Tycoon Allies Join Orban to Build Hungary's Balkan Influence
(Bloomberg) -- Long at the mercy of geopolitical forces, Hungary under Viktor Orban is looking to carve out its own sphere of influence.
His power at home is secure after three consecutive landslide election wins and a growing group of like-minded anti-immigrant leaders are at his side in the European Union. So far unfazed by street protests in Budapest, Orban has been championing his brand of illiberal politics across the Balkans. Close behind is a cohort of companies led by allies with designs on international expansion, often in a symbiotic relationship with politics.
“He is expanding his influence also through the economic sphere,” said Sonja Stojanovic Gajic, head of the Belgrade Center for Security Policy research institute. “You can see a recipe for capturing the state and for authoritarian rule."
The one-two punch of political alliances and business deals, from media to construction and banking, is giving Orban an outsize role in Europe’s most volatile region, where Russian, European and U.S. interests collide and China and Turkey have also been seeking influence. His involvement was exposed last month when the fugitive former leader of Republic of Macedonia sought and received asylum in Hungary.
Macedonia, the former Yugoslav republic that’s one of the battleground states for global powers, is among the countries where Hungarian influence is the most direct. Orban campaigned with the now-convicted ex-prime minister, Nikola Gruevski, and media outlets tied to his close adviser Arpad Habony pushed policies often similar to the Hungarian ruling party’s. They ultimately failed and Gruevski was defeated by a rival who’s accelerated the country’s integration to the EU and NATO, irking the Kremlin.
In another ex-Yugoslav nation, Slovenia, Orban’s preferred candidate Janez Jansa won the most votes but in the end failed to form a government, showing the limits of Hungary’s influence. Orban still holds a lot of leverage in the western Balkans, where countries are yet to join the EU and want to make friends with a member.
A more immediate goal for the Hungarian leader is to unite forces amenable to his anti-immigrant rhetoric for next year’s elections for European Parliament, unnerving the bloc’s mainstream political groupings.
"Orban is also seeking to cement his position for future fights in the European Union," said Zarko Puhovski, a political science professor at the University of Zagreb.
The Balkans have long been a hunting ground for Hungarian companies. The investments linked to Orban’s entourage come on top of more traditional business links, which are also expanding.
OTP Bank Nyrt., Hungary’s biggest lender whose chairman has cordial relations with Orban, has been buying lenders across the former Yugoslavia and in Bulgaria. Refiner Mol Nyrt. has fought a long legal and management dispute with the government in Zagreb about its INA subsidiary in Croatia, with active backing from Orban’s administration.
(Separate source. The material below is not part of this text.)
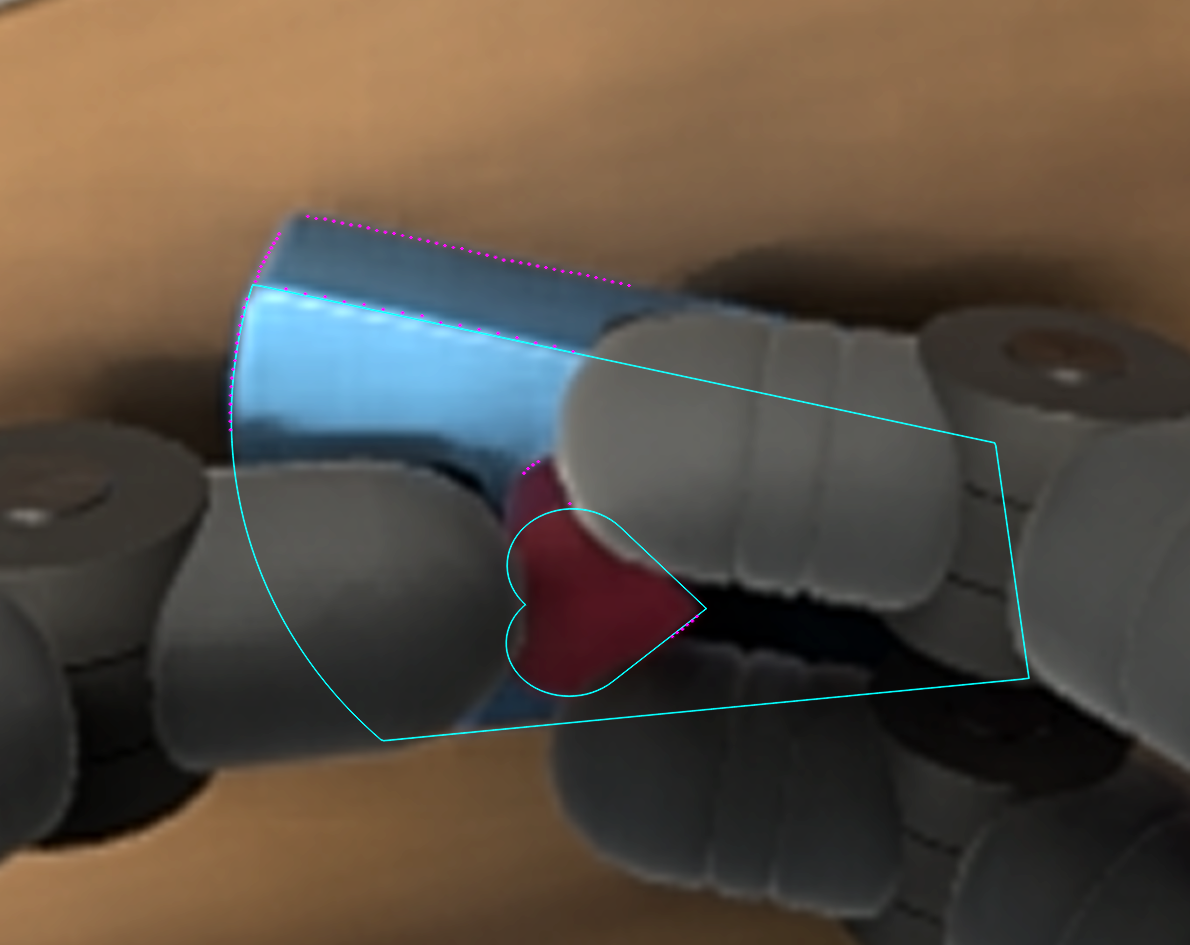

Hungary’s welcome to Gruevski, coupled with the refusal to extradite Mol’s chief executive officer on a European arrest warrant issued by Croatia, shows Orban is willing to go against the EU. That’s especially the case if he thinks it helps the the interests of his own nation or those of Russia, where he has cultivated a relationship with President Vladimir Putin, said Vesna Pusic, a former foreign minister in Croatia.
“The common denominator of Orban’s influence in the western Balkans and broader in the central-eastern Europe region are not investments, but the illiberal regime, which fascinates the political elites," said Faris Kocan, a foreign policy researcher at the Ljubljana-based Center of International Relations.
Orban has also played a complicated game to secure commercial access to the Adriatic and Black seas for his landlocked nation, though Hungary’s investment in a rail line to the port of Koper has encountered some resistance in Slovenia, Kocan said.
Next in line to join the local corporate power players active in the region is Lorinc Meszaros, Orban’s childhood friend who quickly climbed Hungary’s rich list by building holdings in industries from power plants to tourism. Opus Global Nyrt., his main investment holding, has declared itself ready for an international expansion push. The opposition has accused him of being a front for Orban’s wealth, a charge both men denied.
Meszaros is building a stadium in Croatia, having purchased a soccer team in 2016, while the government in Budapest is lavishing subsidies on teams and academies in neighboring countries.
A company previously owned by Orban’s son-in-law has also been active in Serbia, using its credentials established through Hungarian public contracts to win orders for street lighting, the Budapest-based weekly HVG reported, citing officials in Serbia and company records.
The government and its allies see Balkans policy as the pursuit of greater stability via EU integration and trade relations, according Anna Orosz, a researcher at the Institute for Foreign Affairs and Trade in Budapest, which belongs to a foundation set up by the government.
"Part of the reason Hungary is focusing so much on the region is that economic ties are increasingly growing," Orosz said. "Trading volume has jumped and there are more and more investments from Hungary."
The cabinet sees the region as "a line of defense" for the EU and will keep lobbying for its integration as fast as possible, Foreign Minister Peter Szijjarto said in a statement last week.